Ils sont une quarantaine à se présenter devant les grilles du 10, rue de Solférino, l'hôtel particulier qui fait encore office de siège du PS, mais que le parti est contraint de mettre en vente pour renflouer ses caisses. Tous sont là, ce mercredi, inquiets comme des salariés de GM&S ou de Whirlpool : ces permanents du Parti socialiste sont eux aussi menacés par le chômage. Comme dans une entreprise privée, la direction du parti a annoncé un plan social le 24 octobre : sur les 97 permanents qu'emploie le PS, 67 postes vont être supprimés. La défaite à la présidentielle puis la déroute aux législatives ont mis le parti sur la paille. L'argent ne rentre plus : les dotations publiques se sont effondrées en passant de 295 à 31 députés, sans compter la perte d'un grand nombre de militants et donc de cotisations. Devant la grille du siège, Romaric Bullier, délégué du personnel et mandaté porte-parole par le comité d'entreprise (CE), alerte : «Le PS est en danger !» C'était sa première prise de parole publique. Jusqu'à présent, les négociations étaient confinées à l'intérieur du parti. Mais pour ce plan social, la «procédure d'information et de consultation» des instances représentatives du personnel arrive bientôt à son terme.
Visages graves
A l'approche de la date légale de fin des négociations (le 26 décembre), le désarroi des salariés s'accroît. «Nous pensons désormais qu'il est de notre devoir d'interpeller l'ensemble des socialistes sur l'avenir du parti, s'il n'est pas à la hauteur de ses valeurs et de son devoir d'exemplarité sociale», annonce Romaric Bullier. Les visages des salariés sont graves. «La direction a présenté aux représentants du personnel un plan de sauvegarde de l'emploi unilatéral, sans aucun dialogue social, sans concertation préalable. […] Cette première mouture, tardive, nous ne l'avons pas acceptée, nous ne l'acceptons pas», assure le porte-parole du CE. Depuis un mois, des réunions ont eu lieu avec la direction pour tenter d'améliorer le plan. «Quelques avancées sur l'accompagnement et le reclassement des salariés» ont été obtenues, mais un désaccord de fond persiste : le nombre de licenciements, que les élus veulent revoir à la baisse. Selon le porte-parole du CE, il est possible de sauvegarder «six postes supplémentaires».
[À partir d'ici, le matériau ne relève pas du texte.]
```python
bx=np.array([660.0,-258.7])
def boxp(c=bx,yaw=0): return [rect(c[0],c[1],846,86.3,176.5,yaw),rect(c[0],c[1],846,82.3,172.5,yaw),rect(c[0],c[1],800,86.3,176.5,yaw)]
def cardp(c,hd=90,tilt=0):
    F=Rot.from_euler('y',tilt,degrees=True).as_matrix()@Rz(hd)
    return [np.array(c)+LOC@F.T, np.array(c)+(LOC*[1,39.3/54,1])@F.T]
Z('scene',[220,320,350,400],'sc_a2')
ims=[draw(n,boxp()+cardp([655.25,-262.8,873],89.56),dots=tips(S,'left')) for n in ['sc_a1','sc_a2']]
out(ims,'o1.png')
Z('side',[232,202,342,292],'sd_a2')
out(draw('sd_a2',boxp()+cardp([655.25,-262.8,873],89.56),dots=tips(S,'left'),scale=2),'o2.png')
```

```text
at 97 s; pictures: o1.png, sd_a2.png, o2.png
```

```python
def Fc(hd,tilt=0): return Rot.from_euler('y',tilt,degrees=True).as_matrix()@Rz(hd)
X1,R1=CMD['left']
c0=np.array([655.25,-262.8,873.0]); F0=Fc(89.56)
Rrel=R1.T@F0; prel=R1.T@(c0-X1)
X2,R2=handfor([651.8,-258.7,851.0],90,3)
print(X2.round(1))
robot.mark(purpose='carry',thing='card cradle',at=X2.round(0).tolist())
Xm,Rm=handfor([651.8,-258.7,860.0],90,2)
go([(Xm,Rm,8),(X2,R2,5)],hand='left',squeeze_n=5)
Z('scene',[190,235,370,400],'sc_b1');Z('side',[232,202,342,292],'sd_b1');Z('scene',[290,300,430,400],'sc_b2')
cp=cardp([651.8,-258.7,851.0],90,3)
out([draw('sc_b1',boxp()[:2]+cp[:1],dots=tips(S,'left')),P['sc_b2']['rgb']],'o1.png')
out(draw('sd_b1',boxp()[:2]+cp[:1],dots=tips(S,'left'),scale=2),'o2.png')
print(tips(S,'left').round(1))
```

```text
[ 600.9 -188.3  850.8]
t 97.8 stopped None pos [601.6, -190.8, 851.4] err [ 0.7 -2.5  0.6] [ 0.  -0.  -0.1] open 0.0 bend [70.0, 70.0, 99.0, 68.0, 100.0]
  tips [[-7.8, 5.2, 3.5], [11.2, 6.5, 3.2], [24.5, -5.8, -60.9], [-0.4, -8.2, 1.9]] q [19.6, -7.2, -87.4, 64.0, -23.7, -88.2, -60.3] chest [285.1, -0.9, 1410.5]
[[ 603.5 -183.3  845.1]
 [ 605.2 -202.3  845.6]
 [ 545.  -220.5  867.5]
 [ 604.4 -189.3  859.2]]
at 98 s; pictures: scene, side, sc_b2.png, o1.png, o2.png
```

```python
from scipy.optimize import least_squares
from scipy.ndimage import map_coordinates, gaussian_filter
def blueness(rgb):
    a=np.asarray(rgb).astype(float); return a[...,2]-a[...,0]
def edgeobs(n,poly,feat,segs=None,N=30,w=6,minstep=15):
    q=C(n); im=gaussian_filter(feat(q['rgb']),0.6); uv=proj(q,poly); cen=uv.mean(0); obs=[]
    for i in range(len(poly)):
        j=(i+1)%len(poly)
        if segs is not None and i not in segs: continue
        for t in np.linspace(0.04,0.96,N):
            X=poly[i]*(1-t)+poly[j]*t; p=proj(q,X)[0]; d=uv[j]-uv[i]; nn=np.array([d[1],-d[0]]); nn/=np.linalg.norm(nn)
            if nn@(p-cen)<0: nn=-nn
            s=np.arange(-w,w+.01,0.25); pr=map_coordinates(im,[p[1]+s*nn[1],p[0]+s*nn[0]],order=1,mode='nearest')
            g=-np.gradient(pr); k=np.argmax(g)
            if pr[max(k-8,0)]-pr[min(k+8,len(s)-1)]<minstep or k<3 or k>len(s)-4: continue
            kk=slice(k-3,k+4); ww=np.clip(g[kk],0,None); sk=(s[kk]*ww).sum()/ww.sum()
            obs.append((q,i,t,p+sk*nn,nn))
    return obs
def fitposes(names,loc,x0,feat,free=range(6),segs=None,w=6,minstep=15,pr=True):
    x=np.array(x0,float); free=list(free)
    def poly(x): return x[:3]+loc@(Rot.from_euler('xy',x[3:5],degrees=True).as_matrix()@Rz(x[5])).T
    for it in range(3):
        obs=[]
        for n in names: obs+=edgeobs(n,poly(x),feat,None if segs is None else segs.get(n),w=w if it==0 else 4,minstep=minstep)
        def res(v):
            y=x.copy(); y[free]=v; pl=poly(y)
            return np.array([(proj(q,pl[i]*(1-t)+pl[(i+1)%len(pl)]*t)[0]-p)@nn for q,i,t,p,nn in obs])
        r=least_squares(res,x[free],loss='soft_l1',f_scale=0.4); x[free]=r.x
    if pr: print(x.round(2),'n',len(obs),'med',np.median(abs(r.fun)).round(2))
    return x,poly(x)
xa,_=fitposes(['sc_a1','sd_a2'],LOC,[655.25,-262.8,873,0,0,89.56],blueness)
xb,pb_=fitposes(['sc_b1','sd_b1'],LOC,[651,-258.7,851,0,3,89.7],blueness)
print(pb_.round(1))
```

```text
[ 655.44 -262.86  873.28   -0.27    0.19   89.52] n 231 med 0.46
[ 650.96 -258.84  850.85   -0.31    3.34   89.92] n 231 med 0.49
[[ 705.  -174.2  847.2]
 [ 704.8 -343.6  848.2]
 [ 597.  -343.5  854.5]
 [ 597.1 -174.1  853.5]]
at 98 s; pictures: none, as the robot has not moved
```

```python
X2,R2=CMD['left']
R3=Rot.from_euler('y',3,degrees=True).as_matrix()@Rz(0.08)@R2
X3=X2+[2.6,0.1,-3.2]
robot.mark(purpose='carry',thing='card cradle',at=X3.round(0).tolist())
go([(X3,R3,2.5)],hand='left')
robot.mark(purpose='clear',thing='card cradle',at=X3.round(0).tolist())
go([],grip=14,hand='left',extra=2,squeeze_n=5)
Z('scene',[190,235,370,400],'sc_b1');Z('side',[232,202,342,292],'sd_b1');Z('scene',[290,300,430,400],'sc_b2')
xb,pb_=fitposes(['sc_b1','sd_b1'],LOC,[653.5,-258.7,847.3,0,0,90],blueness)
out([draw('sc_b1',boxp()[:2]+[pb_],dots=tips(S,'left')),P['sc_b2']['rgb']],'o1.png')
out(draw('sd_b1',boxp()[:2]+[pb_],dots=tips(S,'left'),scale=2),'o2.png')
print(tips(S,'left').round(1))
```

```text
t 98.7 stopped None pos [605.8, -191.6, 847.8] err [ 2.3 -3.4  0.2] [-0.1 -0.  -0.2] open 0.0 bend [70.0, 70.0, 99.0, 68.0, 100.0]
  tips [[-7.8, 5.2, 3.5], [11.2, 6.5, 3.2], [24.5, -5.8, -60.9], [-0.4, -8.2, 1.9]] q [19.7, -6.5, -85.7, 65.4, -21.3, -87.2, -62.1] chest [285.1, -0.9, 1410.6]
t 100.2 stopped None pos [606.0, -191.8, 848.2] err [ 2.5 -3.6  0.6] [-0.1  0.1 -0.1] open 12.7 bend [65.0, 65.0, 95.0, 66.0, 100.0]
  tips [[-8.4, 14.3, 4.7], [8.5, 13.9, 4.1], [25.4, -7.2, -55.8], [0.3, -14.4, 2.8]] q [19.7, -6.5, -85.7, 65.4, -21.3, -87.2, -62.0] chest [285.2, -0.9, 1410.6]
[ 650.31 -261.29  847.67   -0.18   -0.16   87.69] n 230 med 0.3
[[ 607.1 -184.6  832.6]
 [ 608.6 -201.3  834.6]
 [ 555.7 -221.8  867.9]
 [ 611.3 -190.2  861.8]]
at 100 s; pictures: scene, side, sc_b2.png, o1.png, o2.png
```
Un autre élu du personnel raconte : «Le plan social, on l'a appris le 24 octobre, mais début juin il y avait déjà des bruits de couloir. Tout le monde s'y attendait, mais on avait l'espoir qu'une négociation se fasse avec les organisations syndicales en amont.» Selon les salariés, en matière de plan de sauvegarde de l'emploi (PSE ), le Parti socialiste ne fait pas mieux que certaines entreprises privées. Ce que conteste Jean-François Debat, maire de Bourg-en-Bresse et trésorier national du parti. «Dès le 24 octobre, j'ai annoncé que nous aurions des négociations avec les délégués et ça a été fait, il y a eu dix réunions depuis. La dernière s'est tenue mardi, nous allons continuer à avancer.»
«Au rabais»
Néanmoins, le trésorier n'est pas étonné de la décision des représentants du personnel de s'exprimer publiquement : «Cela ne me surprend pas que les salariés soient inquiets du PSE et je comprends qu'ils ne puissent pas l'accepter.» Mais il ajoute, avec les mots d'un chef d'entreprise en difficulté, que «ce qu'ils demandent à l'heure actuelle, ce n'est pas possible, il y a certaines limites financières». Jean-François Debat assure que son plan de réduction des effectifs, «costaud», n'est pas «un plan social au rabais».
Les salariés souhaitent que la plus-value générée par la vente du siège soit utilisée notamment pour le maintien de l'emploi, le renforcement du plan social, et pour verser une prime supra-légale «modulée» en fonction de l'âge, du salaire ou de l'ancienneté. Mais, selon Romaric Bullier, «la direction souhaite consacrer ces fonds, dont elle disposera dès 2018, au financement des prochaines séquences électorales jusqu'en 2022». Réponse du trésorier : «Si on peut financer le PSE, c'est parce que l'on vend Solférino.» Un salarié du PS explique que «de nombreux militants s'interrogent sur ce qu'est devenu l'argent du parti récolté grâce aux dotations annuelles tout au long du quinquennat de François Hollande». Ce qui agace un membre de la direction du PS, interrogé par Libération : «On n'est pas là pour faire de l'archéologie, ce n'est pas le sujet du jour, on est là pour parler de l'avenir du PS.» Une nouvelle réunion entre représentants et direction est prévue ce jeudi.